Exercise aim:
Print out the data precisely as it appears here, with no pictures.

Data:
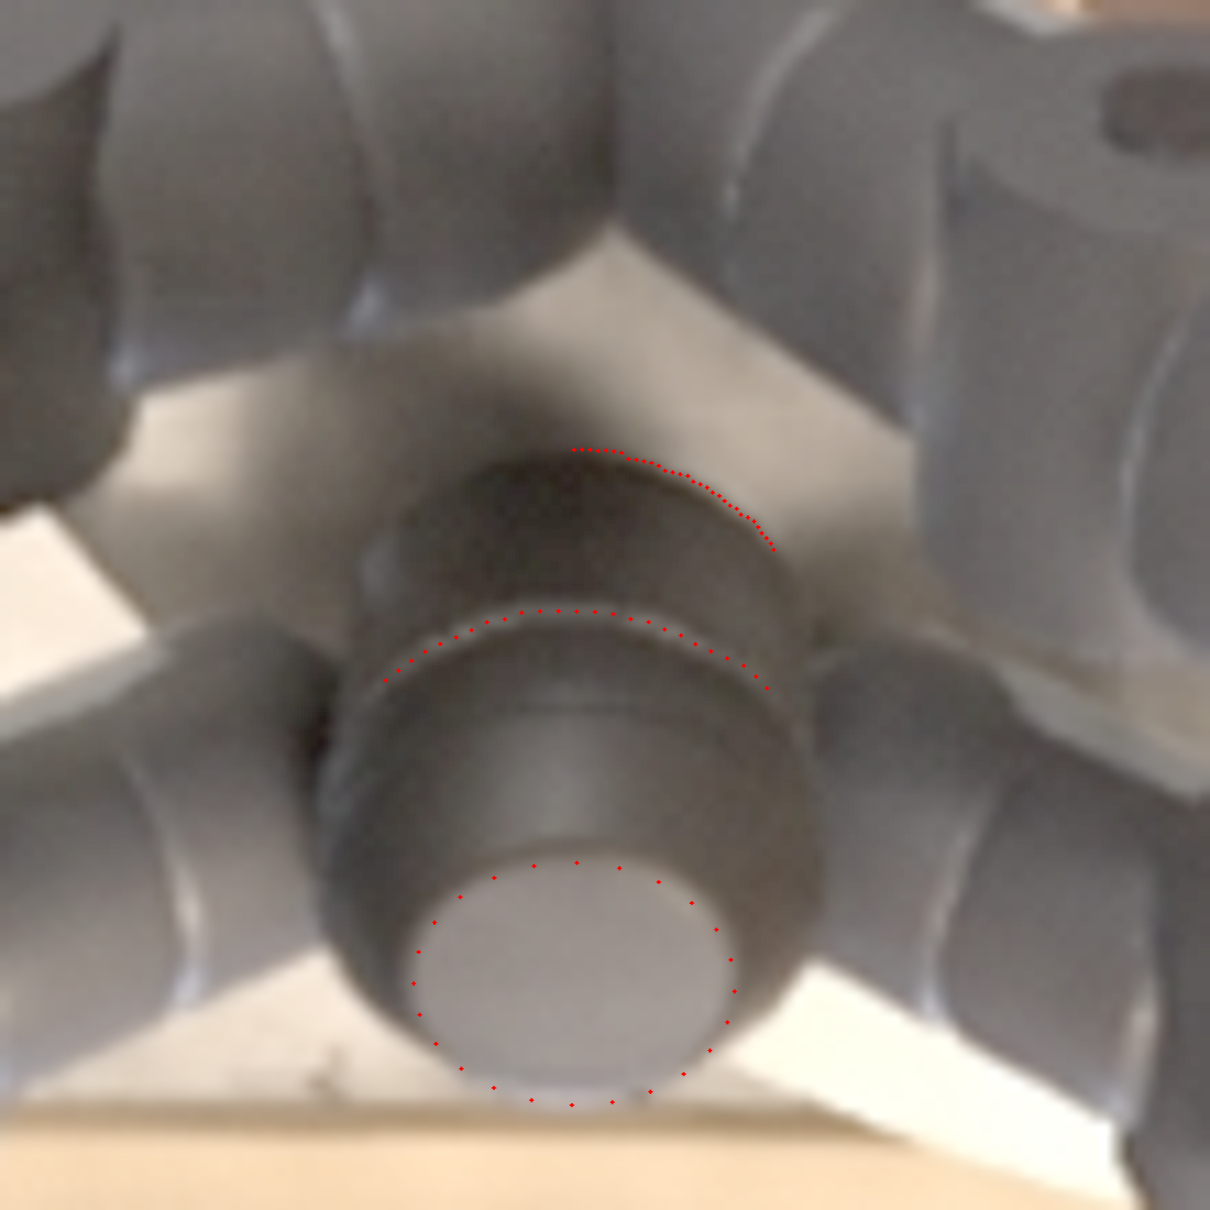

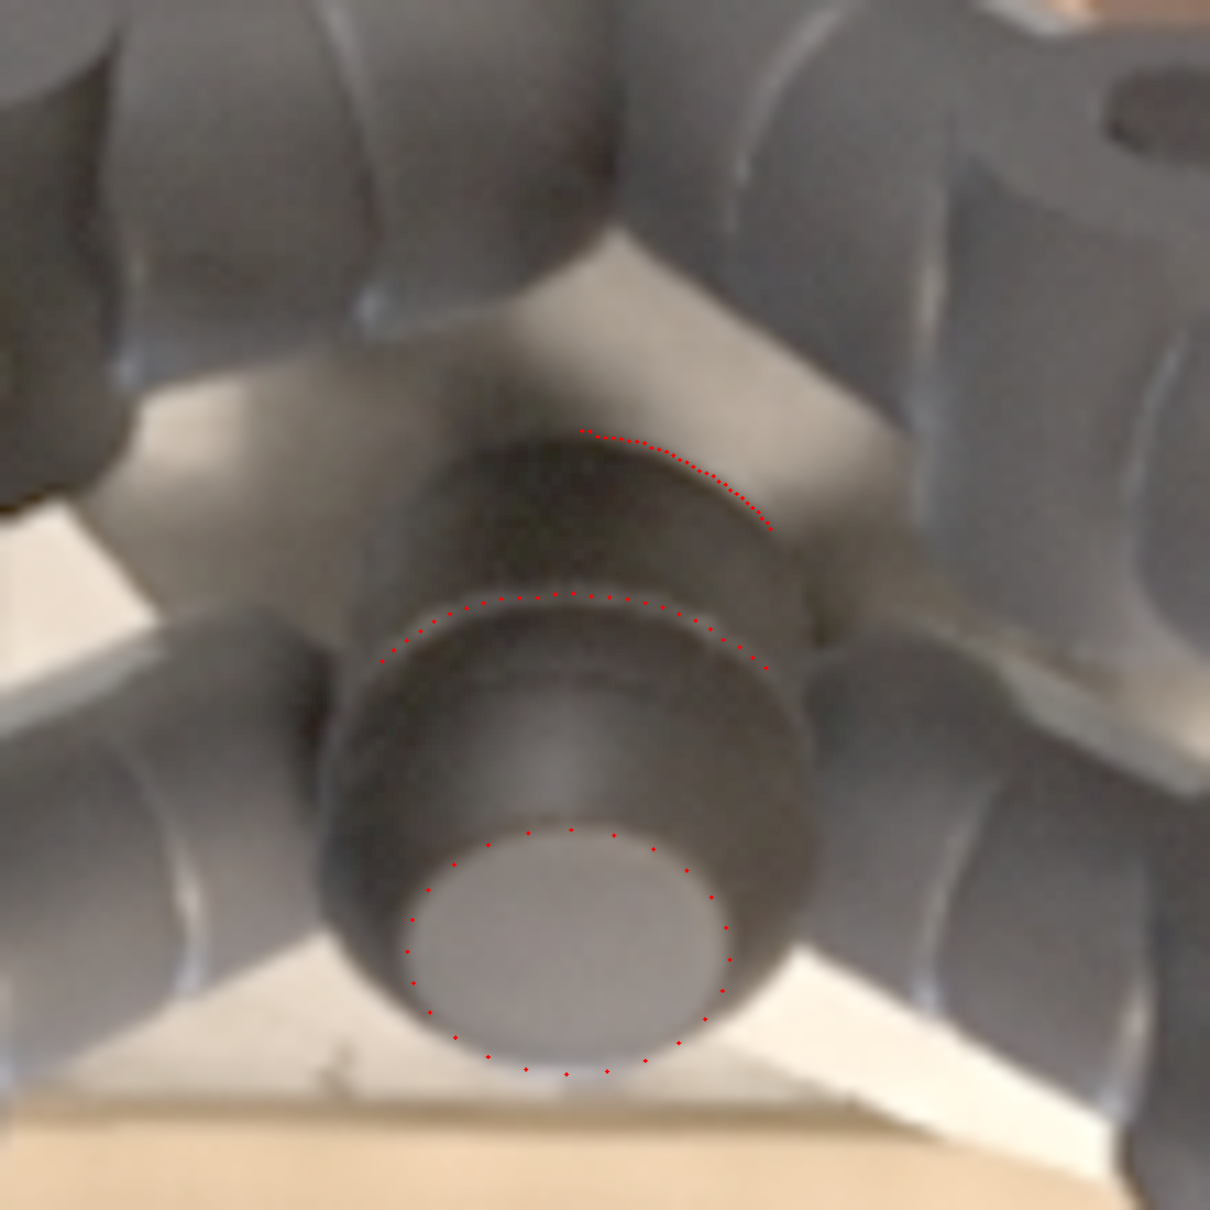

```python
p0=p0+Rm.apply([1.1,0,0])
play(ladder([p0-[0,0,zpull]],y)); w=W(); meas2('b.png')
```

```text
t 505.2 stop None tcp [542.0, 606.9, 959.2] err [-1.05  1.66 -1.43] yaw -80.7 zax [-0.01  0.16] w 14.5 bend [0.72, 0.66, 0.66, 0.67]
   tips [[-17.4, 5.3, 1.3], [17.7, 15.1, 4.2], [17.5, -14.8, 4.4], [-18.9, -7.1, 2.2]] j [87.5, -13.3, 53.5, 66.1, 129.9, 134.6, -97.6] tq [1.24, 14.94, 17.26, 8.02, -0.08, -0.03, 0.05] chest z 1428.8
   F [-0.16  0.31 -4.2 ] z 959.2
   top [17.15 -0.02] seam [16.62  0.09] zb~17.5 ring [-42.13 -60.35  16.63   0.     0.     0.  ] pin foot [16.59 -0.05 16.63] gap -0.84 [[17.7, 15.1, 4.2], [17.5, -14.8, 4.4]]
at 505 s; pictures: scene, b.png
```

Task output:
```python
p0=p0+Rm.apply([1.1,0,0])
play(ladder([p0-[0,0,zpull]],y)); w=W(); meas2('b.png')
```

```text
t 505.2 stop None tcp [542.0, 606.9, 959.2] err [-1.05  1.66 -1.43] yaw -80.7 zax [-0.01  0.16] w 14.5 bend [0.72, 0.66, 0.66, 0.67]
   tips [[-17.4, 5.3, 1.3], [17.7, 15.1, 4.2], [17.5, -14.8, 4.4], [-18.9, -7.1, 2.2]] j [87.5, -13.3, 53.5, 66.1, 129.9, 134.6, -97.6] tq [1.24, 14.94, 17.26, 8.02, -0.08, -0.03, 0.05] chest z 1428.8
   F [-0.16  0.31 -4.2 ] z 959.2
   top [17.15 -0.02] seam [16.62  0.09] zb~17.5 ring [-42.13 -60.35  16.63   0.     0.     0.  ] pin foot [16.59 -0.05 16.63] gap -0.84 [[17.7, 15.1, 4.2], [17.5, -14.8, 4.4]]
at 505 s; pictures: scene, b.png
```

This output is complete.